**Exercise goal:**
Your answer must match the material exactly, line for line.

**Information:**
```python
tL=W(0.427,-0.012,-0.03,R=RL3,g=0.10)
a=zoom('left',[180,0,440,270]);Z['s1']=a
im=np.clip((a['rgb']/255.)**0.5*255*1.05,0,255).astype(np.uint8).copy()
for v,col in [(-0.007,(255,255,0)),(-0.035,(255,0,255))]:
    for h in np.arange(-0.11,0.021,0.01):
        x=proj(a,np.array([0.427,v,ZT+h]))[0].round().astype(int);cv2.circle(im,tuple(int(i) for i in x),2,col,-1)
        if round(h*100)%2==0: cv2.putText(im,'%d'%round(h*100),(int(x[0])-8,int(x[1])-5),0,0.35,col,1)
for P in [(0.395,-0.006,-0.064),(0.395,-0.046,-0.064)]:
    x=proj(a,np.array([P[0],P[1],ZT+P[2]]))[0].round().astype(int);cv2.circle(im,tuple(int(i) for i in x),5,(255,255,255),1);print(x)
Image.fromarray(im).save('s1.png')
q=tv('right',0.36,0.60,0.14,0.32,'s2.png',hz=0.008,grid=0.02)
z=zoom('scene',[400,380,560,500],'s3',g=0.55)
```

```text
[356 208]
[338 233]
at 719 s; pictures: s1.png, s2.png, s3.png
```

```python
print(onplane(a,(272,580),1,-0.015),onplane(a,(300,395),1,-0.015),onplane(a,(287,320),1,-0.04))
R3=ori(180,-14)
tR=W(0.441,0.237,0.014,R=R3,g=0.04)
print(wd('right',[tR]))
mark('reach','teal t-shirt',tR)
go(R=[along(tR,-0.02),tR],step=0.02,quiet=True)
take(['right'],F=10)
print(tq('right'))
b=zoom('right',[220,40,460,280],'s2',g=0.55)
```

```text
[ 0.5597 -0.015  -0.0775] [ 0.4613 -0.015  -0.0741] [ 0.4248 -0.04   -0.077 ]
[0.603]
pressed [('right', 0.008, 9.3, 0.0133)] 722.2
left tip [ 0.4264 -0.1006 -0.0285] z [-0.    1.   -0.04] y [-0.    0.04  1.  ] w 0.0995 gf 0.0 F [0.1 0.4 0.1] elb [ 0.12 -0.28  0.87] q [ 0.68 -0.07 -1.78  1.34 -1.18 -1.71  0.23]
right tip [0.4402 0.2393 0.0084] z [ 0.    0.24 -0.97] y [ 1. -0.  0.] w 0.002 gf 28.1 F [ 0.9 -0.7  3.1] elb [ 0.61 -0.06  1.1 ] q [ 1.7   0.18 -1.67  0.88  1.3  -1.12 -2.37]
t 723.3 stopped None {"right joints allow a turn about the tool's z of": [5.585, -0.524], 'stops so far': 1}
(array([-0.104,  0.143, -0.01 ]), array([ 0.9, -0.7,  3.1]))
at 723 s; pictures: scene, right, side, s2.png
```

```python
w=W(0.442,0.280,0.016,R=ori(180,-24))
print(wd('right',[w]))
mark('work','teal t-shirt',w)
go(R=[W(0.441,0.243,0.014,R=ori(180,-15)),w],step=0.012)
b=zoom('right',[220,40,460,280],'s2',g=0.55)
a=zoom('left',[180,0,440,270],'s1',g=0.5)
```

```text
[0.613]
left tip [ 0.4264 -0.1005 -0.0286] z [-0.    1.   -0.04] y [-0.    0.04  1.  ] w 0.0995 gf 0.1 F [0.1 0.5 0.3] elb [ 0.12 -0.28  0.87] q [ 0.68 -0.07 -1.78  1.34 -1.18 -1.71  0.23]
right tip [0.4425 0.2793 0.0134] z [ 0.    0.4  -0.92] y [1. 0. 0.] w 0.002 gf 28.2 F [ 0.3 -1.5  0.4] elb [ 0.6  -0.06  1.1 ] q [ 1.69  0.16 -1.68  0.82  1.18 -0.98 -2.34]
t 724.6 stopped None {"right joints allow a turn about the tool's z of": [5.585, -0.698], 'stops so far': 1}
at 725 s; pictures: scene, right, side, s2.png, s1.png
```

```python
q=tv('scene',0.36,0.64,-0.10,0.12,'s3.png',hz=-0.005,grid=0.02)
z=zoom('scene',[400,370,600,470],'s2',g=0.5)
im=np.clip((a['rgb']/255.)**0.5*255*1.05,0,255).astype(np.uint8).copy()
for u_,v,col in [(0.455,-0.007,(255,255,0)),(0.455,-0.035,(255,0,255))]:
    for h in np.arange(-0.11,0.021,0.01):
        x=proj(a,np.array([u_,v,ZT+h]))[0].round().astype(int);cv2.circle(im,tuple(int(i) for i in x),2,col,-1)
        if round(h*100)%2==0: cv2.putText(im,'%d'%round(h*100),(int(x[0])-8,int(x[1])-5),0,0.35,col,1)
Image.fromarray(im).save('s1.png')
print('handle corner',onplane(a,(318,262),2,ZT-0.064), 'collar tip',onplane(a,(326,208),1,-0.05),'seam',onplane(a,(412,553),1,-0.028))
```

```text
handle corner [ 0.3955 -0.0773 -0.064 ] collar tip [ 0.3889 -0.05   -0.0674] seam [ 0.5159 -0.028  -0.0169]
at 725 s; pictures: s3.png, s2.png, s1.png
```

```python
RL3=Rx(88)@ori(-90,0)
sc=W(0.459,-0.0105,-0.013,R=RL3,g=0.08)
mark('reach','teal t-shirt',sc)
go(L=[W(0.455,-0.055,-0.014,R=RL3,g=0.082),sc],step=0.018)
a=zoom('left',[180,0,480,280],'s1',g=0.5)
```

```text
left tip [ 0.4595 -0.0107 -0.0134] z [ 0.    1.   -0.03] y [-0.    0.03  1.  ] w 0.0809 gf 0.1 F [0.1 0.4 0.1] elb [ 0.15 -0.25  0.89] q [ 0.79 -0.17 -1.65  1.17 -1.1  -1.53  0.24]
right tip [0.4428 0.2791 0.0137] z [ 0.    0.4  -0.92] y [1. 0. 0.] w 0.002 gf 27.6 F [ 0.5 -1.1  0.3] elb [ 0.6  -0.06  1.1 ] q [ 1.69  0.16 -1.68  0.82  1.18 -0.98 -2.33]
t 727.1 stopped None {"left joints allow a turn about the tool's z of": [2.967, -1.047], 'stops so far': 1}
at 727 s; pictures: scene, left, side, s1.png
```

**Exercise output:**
```python
tL=W(0.427,-0.012,-0.03,R=RL3,g=0.10)
a=zoom('left',[180,0,440,270]);Z['s1']=a
im=np.clip((a['rgb']/255.)**0.5*255*1.05,0,255).astype(np.uint8).copy()
for v,col in [(-0.007,(255,255,0)),(-0.035,(255,0,255))]:
    for h in np.arange(-0.11,0.021,0.01):
        x=proj(a,np.array([0.427,v,ZT+h]))[0].round().astype(int);cv2.circle(im,tuple(int(i) for i in x),2,col,-1)
        if round(h*100)%2==0: cv2.putText(im,'%d'%round(h*100),(int(x[0])-8,int(x[1])-5),0,0.35,col,1)
for P in [(0.395,-0.006,-0.064),(0.395,-0.046,-0.064)]:
    x=proj(a,np.array([P[0],P[1],ZT+P[2]]))[0].round().astype(int);cv2.circle(im,tuple(int(i) for i in x),5,(255,255,255),1);print(x)
Image.fromarray(im).save('s1.png')
q=tv('right',0.36,0.60,0.14,0.32,'s2.png',hz=0.008,grid=0.02)
z=zoom('scene',[400,380,560,500],'s3',g=0.55)
```

```text
[356 208]
[338 233]
at 719 s; pictures: s1.png, s2.png, s3.png
```

```python
print(onplane(a,(272,580),1,-0.015),onplane(a,(300,395),1,-0.015),onplane(a,(287,320),1,-0.04))
R3=ori(180,-14)
tR=W(0.441,0.237,0.014,R=R3,g=0.04)
print(wd('right',[tR]))
mark('reach','teal t-shirt',tR)
go(R=[along(tR,-0.02),tR],step=0.02,quiet=True)
take(['right'],F=10)
print(tq('right'))
b=zoom('right',[220,40,460,280],'s2',g=0.55)
```

```text
[ 0.5597 -0.015  -0.0775] [ 0.4613 -0.015  -0.0741] [ 0.4248 -0.04   -0.077 ]
[0.603]
pressed [('right', 0.008, 9.3, 0.0133)] 722.2
left tip [ 0.4264 -0.1006 -0.0285] z [-0.    1.   -0.04] y [-0.    0.04  1.  ] w 0.0995 gf 0.0 F [0.1 0.4 0.1] elb [ 0.12 -0.28  0.87] q [ 0.68 -0.07 -1.78  1.34 -1.18 -1.71  0.23]
right tip [0.4402 0.2393 0.0084] z [ 0.    0.24 -0.97] y [ 1. -0.  0.] w 0.002 gf 28.1 F [ 0.9 -0.7  3.1] elb [ 0.61 -0.06  1.1 ] q [ 1.7   0.18 -1.67  0.88  1.3  -1.12 -2.37]
t 723.3 stopped None {"right joints allow a turn about the tool's z of": [5.585, -0.524], 'stops so far': 1}
(array([-0.104,  0.143, -0.01 ]), array([ 0.9, -0.7,  3.1]))
at 723 s; pictures: scene, right, side, s2.png
```

```python
w=W(0.442,0.280,0.016,R=ori(180,-24))
print(wd('right',[w]))
mark('work','teal t-shirt',w)
go(R=[W(0.441,0.243,0.014,R=ori(180,-15)),w],step=0.012)
b=zoom('right',[220,40,460,280],'s2',g=0.55)
a=zoom('left',[180,0,440,270],'s1',g=0.5)
```

```text
[0.613]
left tip [ 0.4264 -0.1005 -0.0286] z [-0.    1.   -0.04] y [-0.    0.04  1.  ] w 0.0995 gf 0.1 F [0.1 0.5 0.3] elb [ 0.12 -0.28  0.87] q [ 0.68 -0.07 -1.78  1.34 -1.18 -1.71  0.23]
right tip [0.4425 0.2793 0.0134] z [ 0.    0.4  -0.92] y [1. 0. 0.] w 0.002 gf 28.2 F [ 0.3 -1.5  0.4] elb [ 0.6  -0.06  1.1 ] q [ 1.69  0.16 -1.68  0.82  1.18 -0.98 -2.34]
t 724.6 stopped None {"right joints allow a turn about the tool's z of": [5.585, -0.698], 'stops so far': 1}
at 725 s; pictures: scene, right, side, s2.png, s1.png
```

```python
q=tv('scene',0.36,0.64,-0.10,0.12,'s3.png',hz=-0.005,grid=0.02)
z=zoom('scene',[400,370,600,470],'s2',g=0.5)
im=np.clip((a['rgb']/255.)**0.5*255*1.05,0,255).astype(np.uint8).copy()
for u_,v,col in [(0.455,-0.007,(255,255,0)),(0.455,-0.035,(255,0,255))]:
    for h in np.arange(-0.11,0.021,0.01):
        x=proj(a,np.array([u_,v,ZT+h]))[0].round().astype(int);cv2.circle(im,tuple(int(i) for i in x),2,col,-1)
        if round(h*100)%2==0: cv2.putText(im,'%d'%round(h*100),(int(x[0])-8,int(x[1])-5),0,0.35,col,1)
Image.fromarray(im).save('s1.png')
print('handle corner',onplane(a,(318,262),2,ZT-0.064), 'collar tip',onplane(a,(326,208),1,-0.05),'seam',onplane(a,(412,553),1,-0.028))
```

```text
handle corner [ 0.3955 -0.0773 -0.064 ] collar tip [ 0.3889 -0.05   -0.0674] seam [ 0.5159 -0.028  -0.0169]
at 725 s; pictures: s3.png, s2.png, s1.png
```

```python
RL3=Rx(88)@ori(-90,0)
sc=W(0.459,-0.0105,-0.013,R=RL3,g=0.08)
mark('reach','teal t-shirt',sc)
go(L=[W(0.455,-0.055,-0.014,R=RL3,g=0.082),sc],step=0.018)
a=zoom('left',[180,0,480,280],'s1',g=0.5)
```

```text
left tip [ 0.4595 -0.0107 -0.0134] z [ 0.    1.   -0.03] y [-0.    0.03  1.  ] w 0.0809 gf 0.1 F [0.1 0.4 0.1] elb [ 0.15 -0.25  0.89] q [ 0.79 -0.17 -1.65  1.17 -1.1  -1.53  0.24]
right tip [0.4428 0.2791 0.0137] z [ 0.    0.4  -0.92] y [1. 0. 0.] w 0.002 gf 27.6 F [ 0.5 -1.1  0.3] elb [ 0.6  -0.06  1.1 ] q [ 1.69  0.16 -1.68  0.82  1.18 -0.98 -2.33]
t 727.1 stopped None {"left joints allow a turn about the tool's z of": [2.967, -1.047], 'stops so far': 1}
at 727 s; pictures: scene, left, side, s1.png
```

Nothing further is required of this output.